Suggerivo all’OdG una norma che, di fatto disincentivando nei giornali il ricorso a chi non è iscritto all’albo, ostacola i falsi giornalisti. Ma c’è anche l’altro lato della medaglia.

 

Il mio post del marzo scorso (un po’ provocatorio, lo ammetto), che invitava l’OdG a fare leva sulle nuove norme dell’Ispettorato Nazionale  in materia di lavoro autonomo occasionale non intellettuale, per “stanare” e perseguire l’abuso di professione e di titolo professionale da parte di falsi giornalisti, dei quali ormai i giornali pullulano, ha sollevato parecchio clamore, un certo dibattito e qualche reazione a sorpresa.

Alcune di queste mi hanno fatto molto riflettere sulla vastità del problema, nonchè sulla molteplicità dei punti di vista dai quali la questione può essere osservata e sulle diverse sensibilità che essa può toccare. Innescando così, fatalmente, anche l’apertura di ragionamenti diversi.

Col neopresidente dell’Ordine dei Giornalisti della Toscana, Giampaolo Marchini, è nato una sorta di stimolante dibattito privato che mi dà ora lo spunto per questo nuovo post.

L’oggetto del contendere (si fa per dire) è stato l’aggettivo “abusivo”. E non si è trattato affatto, come potrebbe sembrare, di una semplice faccenda terminologica, bensì di sostanza.
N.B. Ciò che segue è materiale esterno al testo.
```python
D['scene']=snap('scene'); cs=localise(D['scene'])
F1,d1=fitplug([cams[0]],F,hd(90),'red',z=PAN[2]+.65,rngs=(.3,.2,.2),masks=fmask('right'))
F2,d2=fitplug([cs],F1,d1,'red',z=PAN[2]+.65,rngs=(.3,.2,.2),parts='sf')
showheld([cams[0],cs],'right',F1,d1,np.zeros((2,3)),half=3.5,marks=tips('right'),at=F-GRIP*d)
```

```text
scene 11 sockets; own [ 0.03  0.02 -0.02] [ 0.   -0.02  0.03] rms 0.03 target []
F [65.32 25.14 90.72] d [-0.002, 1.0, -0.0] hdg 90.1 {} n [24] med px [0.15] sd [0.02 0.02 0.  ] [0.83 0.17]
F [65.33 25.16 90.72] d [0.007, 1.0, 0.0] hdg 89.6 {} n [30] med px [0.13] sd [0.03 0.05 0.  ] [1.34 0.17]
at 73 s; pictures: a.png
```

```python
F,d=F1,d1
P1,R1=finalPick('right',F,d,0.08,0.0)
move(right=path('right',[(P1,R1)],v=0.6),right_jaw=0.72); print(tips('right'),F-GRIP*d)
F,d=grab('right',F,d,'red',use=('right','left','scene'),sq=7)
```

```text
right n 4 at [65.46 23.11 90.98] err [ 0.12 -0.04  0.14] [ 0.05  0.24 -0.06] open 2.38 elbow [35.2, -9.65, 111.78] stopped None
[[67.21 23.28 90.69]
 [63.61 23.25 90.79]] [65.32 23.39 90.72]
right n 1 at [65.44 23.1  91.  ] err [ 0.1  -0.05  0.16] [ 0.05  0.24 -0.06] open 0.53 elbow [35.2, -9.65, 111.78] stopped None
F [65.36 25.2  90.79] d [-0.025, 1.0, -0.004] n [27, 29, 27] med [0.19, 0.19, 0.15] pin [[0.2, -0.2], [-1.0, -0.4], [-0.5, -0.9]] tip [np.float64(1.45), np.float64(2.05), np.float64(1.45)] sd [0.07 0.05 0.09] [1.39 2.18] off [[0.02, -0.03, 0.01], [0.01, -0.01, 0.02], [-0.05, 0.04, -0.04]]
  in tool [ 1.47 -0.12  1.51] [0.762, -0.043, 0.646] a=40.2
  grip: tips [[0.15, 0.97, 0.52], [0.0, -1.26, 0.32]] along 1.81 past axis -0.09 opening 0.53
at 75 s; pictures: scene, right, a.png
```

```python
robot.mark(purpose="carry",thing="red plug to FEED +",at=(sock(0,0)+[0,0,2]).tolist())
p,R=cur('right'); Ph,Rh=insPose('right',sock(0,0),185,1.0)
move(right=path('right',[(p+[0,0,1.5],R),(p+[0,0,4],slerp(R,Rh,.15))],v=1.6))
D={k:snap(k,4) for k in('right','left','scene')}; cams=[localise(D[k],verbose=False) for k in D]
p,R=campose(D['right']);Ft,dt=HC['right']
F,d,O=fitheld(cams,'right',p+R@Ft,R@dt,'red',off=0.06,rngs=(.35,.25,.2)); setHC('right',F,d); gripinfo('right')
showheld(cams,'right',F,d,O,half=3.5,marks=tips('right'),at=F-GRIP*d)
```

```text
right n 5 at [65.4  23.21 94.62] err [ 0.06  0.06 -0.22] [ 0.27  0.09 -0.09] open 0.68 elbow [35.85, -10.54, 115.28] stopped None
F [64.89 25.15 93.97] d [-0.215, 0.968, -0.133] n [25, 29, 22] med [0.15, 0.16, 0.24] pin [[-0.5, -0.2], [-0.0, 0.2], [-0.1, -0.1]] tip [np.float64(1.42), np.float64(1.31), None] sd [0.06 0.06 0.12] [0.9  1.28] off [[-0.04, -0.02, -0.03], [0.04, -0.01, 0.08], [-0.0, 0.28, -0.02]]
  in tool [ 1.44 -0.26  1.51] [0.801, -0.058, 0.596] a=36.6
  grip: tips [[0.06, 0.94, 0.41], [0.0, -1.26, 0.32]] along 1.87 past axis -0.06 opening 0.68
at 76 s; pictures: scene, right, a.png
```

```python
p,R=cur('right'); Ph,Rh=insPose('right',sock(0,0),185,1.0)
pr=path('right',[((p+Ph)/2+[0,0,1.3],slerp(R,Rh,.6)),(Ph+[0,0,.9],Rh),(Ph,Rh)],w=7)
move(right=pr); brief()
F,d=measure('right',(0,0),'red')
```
Io  – sintetizzo, per brevità – avevo dato all’espressione il significato tecnico derivante dall’esercizio, da parte di qualcuno, di un abuso, considerando quindi implicito che fossero definibili “abusivi” coloro i quali, senza essere iscritti all’Albo dei Giornalisti, si definissero tali o esercitassero la professione senza averne i titoli. Contro costoro suggerivo l’invocazione della normativa in parola.

Marchini mi ha risposto che l’abusivismo professionale è una fattispecie esecrabile da combattere senza quartiere, ma che farlo attraverso l’applicazione di quella norma avrebbe rischiato di sortire effetti paradossali: avrebbe infatti potuto fornire all’editore, sorpreso dagli ispettori con un pubblicista a lavorare abusivamente in redazione, l’argomento per dire che il pubblicista medesimo si trovava lì come semplice “collaboratore occasionale” e non come un dipendente di fatto. Se combattere in tal modo l’abuso di professione, ha aggiunto, significa indebolire le possibilità di lotta contro altri abusi, come quelli delle aziende editoriali, forse bisogna trovare strade diverse.

Allora ci ho pensato su. E ho concluso che avevamo ragione tutti e due. La cosa triste, casomai, è che per non danneggiare qualcuno si debba rinunciare a difendere qualcun altro. A riprova che i problemi della categoria si sono a tal punto condensati in un unico blocco da non poter essere affrontati separatamente.

In altre metaforiche parole, abbiamo una sola luna e le dita sono quelle di osservatori che la guardano da prospettive diverse.

Sarebbe necessario che tutto ciò sfociasse in una sintesi e in un’azione unitaria. Cosa possibile solo se le diverse tipologie di cui si compone oggi la professione giornalistica troveranno uguale rappresentanza e peso nelle istituzioni della categoria.